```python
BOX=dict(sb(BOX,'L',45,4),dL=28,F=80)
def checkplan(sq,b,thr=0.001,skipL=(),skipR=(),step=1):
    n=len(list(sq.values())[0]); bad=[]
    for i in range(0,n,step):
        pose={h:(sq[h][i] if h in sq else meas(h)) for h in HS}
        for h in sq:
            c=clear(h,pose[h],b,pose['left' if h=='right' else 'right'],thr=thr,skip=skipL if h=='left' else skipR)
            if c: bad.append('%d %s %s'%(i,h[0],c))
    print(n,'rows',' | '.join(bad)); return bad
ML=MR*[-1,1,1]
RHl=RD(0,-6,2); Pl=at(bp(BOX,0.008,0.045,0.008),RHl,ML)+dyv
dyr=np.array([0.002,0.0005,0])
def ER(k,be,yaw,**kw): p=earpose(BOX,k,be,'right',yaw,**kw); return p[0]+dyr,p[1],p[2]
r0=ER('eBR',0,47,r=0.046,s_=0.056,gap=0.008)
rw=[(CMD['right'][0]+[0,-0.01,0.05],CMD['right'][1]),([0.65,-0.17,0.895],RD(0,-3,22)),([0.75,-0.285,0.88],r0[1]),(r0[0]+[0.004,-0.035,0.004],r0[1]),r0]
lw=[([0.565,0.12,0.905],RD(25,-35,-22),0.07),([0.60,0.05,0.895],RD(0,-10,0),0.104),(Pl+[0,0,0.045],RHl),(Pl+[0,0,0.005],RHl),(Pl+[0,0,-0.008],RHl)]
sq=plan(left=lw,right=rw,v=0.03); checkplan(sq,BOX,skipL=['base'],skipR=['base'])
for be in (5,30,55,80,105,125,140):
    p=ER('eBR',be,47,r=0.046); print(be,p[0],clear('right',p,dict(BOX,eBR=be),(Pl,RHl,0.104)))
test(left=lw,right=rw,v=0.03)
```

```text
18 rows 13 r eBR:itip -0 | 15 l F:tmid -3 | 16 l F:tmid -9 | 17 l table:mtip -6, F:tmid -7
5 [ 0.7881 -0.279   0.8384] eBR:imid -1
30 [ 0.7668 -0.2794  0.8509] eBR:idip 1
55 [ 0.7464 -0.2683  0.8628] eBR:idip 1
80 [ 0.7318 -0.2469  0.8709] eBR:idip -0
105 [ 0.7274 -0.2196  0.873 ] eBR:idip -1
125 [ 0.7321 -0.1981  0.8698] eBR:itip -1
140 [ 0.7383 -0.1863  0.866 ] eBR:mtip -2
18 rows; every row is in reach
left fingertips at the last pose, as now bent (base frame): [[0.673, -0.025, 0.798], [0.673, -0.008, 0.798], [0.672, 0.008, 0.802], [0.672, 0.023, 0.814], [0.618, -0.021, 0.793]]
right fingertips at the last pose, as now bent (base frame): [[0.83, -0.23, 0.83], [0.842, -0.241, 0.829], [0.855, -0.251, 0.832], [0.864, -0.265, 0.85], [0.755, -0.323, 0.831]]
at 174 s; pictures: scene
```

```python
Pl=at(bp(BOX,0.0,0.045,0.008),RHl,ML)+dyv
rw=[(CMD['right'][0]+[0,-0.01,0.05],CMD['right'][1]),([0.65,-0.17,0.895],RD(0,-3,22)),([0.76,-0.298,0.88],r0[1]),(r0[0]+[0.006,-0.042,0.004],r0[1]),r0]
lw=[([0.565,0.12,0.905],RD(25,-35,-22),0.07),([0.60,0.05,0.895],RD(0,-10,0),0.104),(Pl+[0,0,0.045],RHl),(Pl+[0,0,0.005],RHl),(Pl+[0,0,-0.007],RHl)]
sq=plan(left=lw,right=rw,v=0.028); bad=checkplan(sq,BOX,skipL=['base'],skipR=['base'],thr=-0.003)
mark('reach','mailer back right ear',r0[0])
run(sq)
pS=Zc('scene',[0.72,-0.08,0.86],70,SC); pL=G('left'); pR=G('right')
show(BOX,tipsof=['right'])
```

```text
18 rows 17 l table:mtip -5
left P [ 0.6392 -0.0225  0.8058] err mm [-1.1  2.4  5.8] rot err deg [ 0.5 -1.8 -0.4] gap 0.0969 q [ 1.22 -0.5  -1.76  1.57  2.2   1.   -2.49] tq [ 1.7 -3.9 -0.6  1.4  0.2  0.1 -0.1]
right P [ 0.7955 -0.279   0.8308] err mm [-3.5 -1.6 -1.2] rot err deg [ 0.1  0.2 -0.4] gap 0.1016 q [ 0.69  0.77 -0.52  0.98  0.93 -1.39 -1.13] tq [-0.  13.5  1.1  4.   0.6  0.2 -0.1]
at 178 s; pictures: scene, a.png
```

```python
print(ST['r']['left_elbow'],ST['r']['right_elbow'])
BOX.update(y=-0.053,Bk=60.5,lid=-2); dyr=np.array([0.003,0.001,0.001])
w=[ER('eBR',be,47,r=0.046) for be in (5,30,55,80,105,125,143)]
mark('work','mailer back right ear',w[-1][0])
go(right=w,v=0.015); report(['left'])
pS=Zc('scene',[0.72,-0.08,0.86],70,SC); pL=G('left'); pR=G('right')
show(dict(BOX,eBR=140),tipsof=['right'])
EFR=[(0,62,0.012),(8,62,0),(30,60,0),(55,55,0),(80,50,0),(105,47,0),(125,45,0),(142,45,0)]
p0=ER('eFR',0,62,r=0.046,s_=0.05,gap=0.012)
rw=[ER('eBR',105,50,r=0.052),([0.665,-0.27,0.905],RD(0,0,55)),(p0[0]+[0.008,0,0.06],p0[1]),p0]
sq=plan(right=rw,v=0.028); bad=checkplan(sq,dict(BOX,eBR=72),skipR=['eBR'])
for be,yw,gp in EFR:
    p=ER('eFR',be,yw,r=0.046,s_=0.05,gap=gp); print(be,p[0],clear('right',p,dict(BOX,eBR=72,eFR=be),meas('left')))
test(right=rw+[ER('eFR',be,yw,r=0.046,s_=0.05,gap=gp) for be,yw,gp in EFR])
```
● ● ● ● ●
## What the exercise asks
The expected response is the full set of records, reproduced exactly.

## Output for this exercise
```python
BOX=dict(sb(BOX,'L',45,4),dL=28,F=80)
def checkplan(sq,b,thr=0.001,skipL=(),skipR=(),step=1):
    n=len(list(sq.values())[0]); bad=[]
    for i in range(0,n,step):
        pose={h:(sq[h][i] if h in sq else meas(h)) for h in HS}
        for h in sq:
            c=clear(h,pose[h],b,pose['left' if h=='right' else 'right'],thr=thr,skip=skipL if h=='left' else skipR)
            if c: bad.append('%d %s %s'%(i,h[0],c))
    print(n,'rows',' | '.join(bad)); return bad
ML=MR*[-1,1,1]
RHl=RD(0,-6,2); Pl=at(bp(BOX,0.008,0.045,0.008),RHl,ML)+dyv
dyr=np.array([0.002,0.0005,0])
def ER(k,be,yaw,**kw): p=earpose(BOX,k,be,'right',yaw,**kw); return p[0]+dyr,p[1],p[2]
r0=ER('eBR',0,47,r=0.046,s_=0.056,gap=0.008)
rw=[(CMD['right'][0]+[0,-0.01,0.05],CMD['right'][1]),([0.65,-0.17,0.895],RD(0,-3,22)),([0.75,-0.285,0.88],r0[1]),(r0[0]+[0.004,-0.035,0.004],r0[1]),r0]
lw=[([0.565,0.12,0.905],RD(25,-35,-22),0.07),([0.60,0.05,0.895],RD(0,-10,0),0.104),(Pl+[0,0,0.045],RHl),(Pl+[0,0,0.005],RHl),(Pl+[0,0,-0.008],RHl)]
sq=plan(left=lw,right=rw,v=0.03); checkplan(sq,BOX,skipL=['base'],skipR=['base'])
for be in (5,30,55,80,105,125,140):
    p=ER('eBR',be,47,r=0.046); print(be,p[0],clear('right',p,dict(BOX,eBR=be),(Pl,RHl,0.104)))
test(left=lw,right=rw,v=0.03)
```

```text
18 rows 13 r eBR:itip -0 | 15 l F:tmid -3 | 16 l F:tmid -9 | 17 l table:mtip -6, F:tmid -7
5 [ 0.7881 -0.279   0.8384] eBR:imid -1
30 [ 0.7668 -0.2794  0.8509] eBR:idip 1
55 [ 0.7464 -0.2683  0.8628] eBR:idip 1
80 [ 0.7318 -0.2469  0.8709] eBR:idip -0
105 [ 0.7274 -0.2196  0.873 ] eBR:idip -1
125 [ 0.7321 -0.1981  0.8698] eBR:itip -1
140 [ 0.7383 -0.1863  0.866 ] eBR:mtip -2
18 rows; every row is in reach
left fingertips at the last pose, as now bent (base frame): [[0.673, -0.025, 0.798], [0.673, -0.008, 0.798], [0.672, 0.008, 0.802], [0.672, 0.023, 0.814], [0.618, -0.021, 0.793]]
right fingertips at the last pose, as now bent (base frame): [[0.83, -0.23, 0.83], [0.842, -0.241, 0.829], [0.855, -0.251, 0.832], [0.864, -0.265, 0.85], [0.755, -0.323, 0.831]]
at 174 s; pictures: scene
```

```python
Pl=at(bp(BOX,0.0,0.045,0.008),RHl,ML)+dyv
rw=[(CMD['right'][0]+[0,-0.01,0.05],CMD['right'][1]),([0.65,-0.17,0.895],RD(0,-3,22)),([0.76,-0.298,0.88],r0[1]),(r0[0]+[0.006,-0.042,0.004],r0[1]),r0]
lw=[([0.565,0.12,0.905],RD(25,-35,-22),0.07),([0.60,0.05,0.895],RD(0,-10,0),0.104),(Pl+[0,0,0.045],RHl),(Pl+[0,0,0.005],RHl),(Pl+[0,0,-0.007],RHl)]
sq=plan(left=lw,right=rw,v=0.028); bad=checkplan(sq,BOX,skipL=['base'],skipR=['base'],thr=-0.003)
mark('reach','mailer back right ear',r0[0])
run(sq)
pS=Zc('scene',[0.72,-0.08,0.86],70,SC); pL=G('left'); pR=G('right')
show(BOX,tipsof=['right'])
```

```text
18 rows 17 l table:mtip -5
left P [ 0.6392 -0.0225  0.8058] err mm [-1.1  2.4  5.8] rot err deg [ 0.5 -1.8 -0.4] gap 0.0969 q [ 1.22 -0.5  -1.76  1.57  2.2   1.   -2.49] tq [ 1.7 -3.9 -0.6  1.4  0.2  0.1 -0.1]
right P [ 0.7955 -0.279   0.8308] err mm [-3.5 -1.6 -1.2] rot err deg [ 0.1  0.2 -0.4] gap 0.1016 q [ 0.69  0.77 -0.52  0.98  0.93 -1.39 -1.13] tq [-0.  13.5  1.1  4.   0.6  0.2 -0.1]
at 178 s; pictures: scene, a.png
```

```python
print(ST['r']['left_elbow'],ST['r']['right_elbow'])
BOX.update(y=-0.053,Bk=60.5,lid=-2); dyr=np.array([0.003,0.001,0.001])
w=[ER('eBR',be,47,r=0.046) for be in (5,30,55,80,105,125,143)]
mark('work','mailer back right ear',w[-1][0])
go(right=w,v=0.015); report(['left'])
pS=Zc('scene',[0.72,-0.08,0.86],70,SC); pL=G('left'); pR=G('right')
show(dict(BOX,eBR=140),tipsof=['right'])
EFR=[(0,62,0.012),(8,62,0),(30,60,0),(55,55,0),(80,50,0),(105,47,0),(125,45,0),(142,45,0)]
p0=ER('eFR',0,62,r=0.046,s_=0.05,gap=0.012)
rw=[ER('eBR',105,50,r=0.052),([0.665,-0.27,0.905],RD(0,0,55)),(p0[0]+[0.008,0,0.06],p0[1]),p0]
sq=plan(right=rw,v=0.028); bad=checkplan(sq,dict(BOX,eBR=72),skipR=['eBR'])
for be,yw,gp in EFR:
    p=ER('eFR',be,yw,r=0.046,s_=0.05,gap=gp); print(be,p[0],clear('right',p,dict(BOX,eBR=72,eFR=be),meas('left')))
test(right=rw+[ER('eFR',be,yw,r=0.046,s_=0.05,gap=gp) for be,yw,gp in EFR])
```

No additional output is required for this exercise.